Fox, 56, a former Asda and Bass executive, added that the budget could affect investment decisions: “We call it patient capital because we’re not expecting a return quickly. This is about investing for generations. So the budget last week really was a body blow and I think it’s going to force us to operate differently.”
Berry Bros joins a growing list of family businesses to sound the alarm on changes announced in the budget. Sir James Dyson described the scrapping of the relief as a “family death tax” in The Sunday Times and said it would kill off established family businesses and “any incentive to start new ones”.
The comments came alongside the release of Berry Bros accounts for the year to March, which showed a more than 50 per cent fall in headline earnings (ebitda) year on year to £10.1 million. The firm recorded a pre-tax loss of £2.2 million, down from £11.9 million the year before, amid what the company describes as “incredibly tough market conditions”.
The fall was driven by a planned £27 million of investment across the business including the joint venture with the port house Symington to buy Hambledon and the acquisition of a stake in the Cotswolds Distillery as well as a significant slowdown in its US business, Hotaling.

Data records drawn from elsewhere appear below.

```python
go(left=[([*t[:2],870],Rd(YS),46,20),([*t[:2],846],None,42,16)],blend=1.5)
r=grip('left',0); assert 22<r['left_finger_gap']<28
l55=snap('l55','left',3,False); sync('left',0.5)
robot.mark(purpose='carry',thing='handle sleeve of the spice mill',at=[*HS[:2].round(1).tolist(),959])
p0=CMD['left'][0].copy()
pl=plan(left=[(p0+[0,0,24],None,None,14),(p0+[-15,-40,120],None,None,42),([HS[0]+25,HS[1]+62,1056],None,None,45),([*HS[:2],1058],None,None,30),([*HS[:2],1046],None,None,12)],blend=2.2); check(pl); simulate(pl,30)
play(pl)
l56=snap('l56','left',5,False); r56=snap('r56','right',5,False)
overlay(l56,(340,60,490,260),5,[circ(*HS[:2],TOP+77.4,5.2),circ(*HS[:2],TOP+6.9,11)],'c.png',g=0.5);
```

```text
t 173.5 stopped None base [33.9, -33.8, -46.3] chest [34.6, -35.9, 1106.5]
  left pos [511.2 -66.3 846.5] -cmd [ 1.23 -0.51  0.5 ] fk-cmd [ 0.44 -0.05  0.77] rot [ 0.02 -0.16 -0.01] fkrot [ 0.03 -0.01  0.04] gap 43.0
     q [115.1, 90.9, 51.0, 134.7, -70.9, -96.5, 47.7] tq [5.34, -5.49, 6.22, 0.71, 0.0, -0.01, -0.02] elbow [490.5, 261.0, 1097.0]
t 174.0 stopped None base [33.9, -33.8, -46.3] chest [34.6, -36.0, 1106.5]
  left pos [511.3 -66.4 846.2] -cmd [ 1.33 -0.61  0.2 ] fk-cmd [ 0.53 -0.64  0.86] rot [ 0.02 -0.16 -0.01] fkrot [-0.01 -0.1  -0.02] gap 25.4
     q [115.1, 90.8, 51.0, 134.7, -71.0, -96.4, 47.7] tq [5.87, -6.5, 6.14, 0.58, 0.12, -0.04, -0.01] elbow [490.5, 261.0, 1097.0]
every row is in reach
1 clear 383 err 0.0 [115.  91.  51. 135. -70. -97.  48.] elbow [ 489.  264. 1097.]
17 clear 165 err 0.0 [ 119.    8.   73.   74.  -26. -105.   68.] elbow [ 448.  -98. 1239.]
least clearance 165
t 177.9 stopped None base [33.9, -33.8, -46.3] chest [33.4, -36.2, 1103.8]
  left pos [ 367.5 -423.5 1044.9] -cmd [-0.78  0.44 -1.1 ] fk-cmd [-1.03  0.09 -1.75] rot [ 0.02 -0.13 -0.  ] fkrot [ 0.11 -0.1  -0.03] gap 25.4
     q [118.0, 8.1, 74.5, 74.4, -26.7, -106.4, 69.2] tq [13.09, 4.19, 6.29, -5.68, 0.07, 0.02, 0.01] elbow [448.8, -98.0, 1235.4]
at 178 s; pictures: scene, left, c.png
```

The San Francisco-based spirits importer and distributor, which generates about 30 per cent of the firm’s revenues, has been hit by a substantial post-pandemic reduction in spirit sales across the United States which has been felt across the industry as Americans move on from a pandemic-induced buying spree.
Fox said Hotaling had shown signs of progress over the past six months and she expected to be ahead of competitors as the market rebounds.
The merchant’s core business in fine wine retail and storage saw single-digit growth, with “more customers buying more frequently”, Fox said. Storage revenues, with collectors paying a premium to store fine wine in a temperature-controlled environment, were up more than 25 per cent on the year before and the business has just completed its first fine wine auction as it looks to develop more routes to market. The events and entertainment business grew 16 per cent.
The board approved a dividend of £13.10 per share, up from 794p in the previous financial year, which the chair, Lizzy Rudd, said reflected “the sustainable underlying growth in the business”.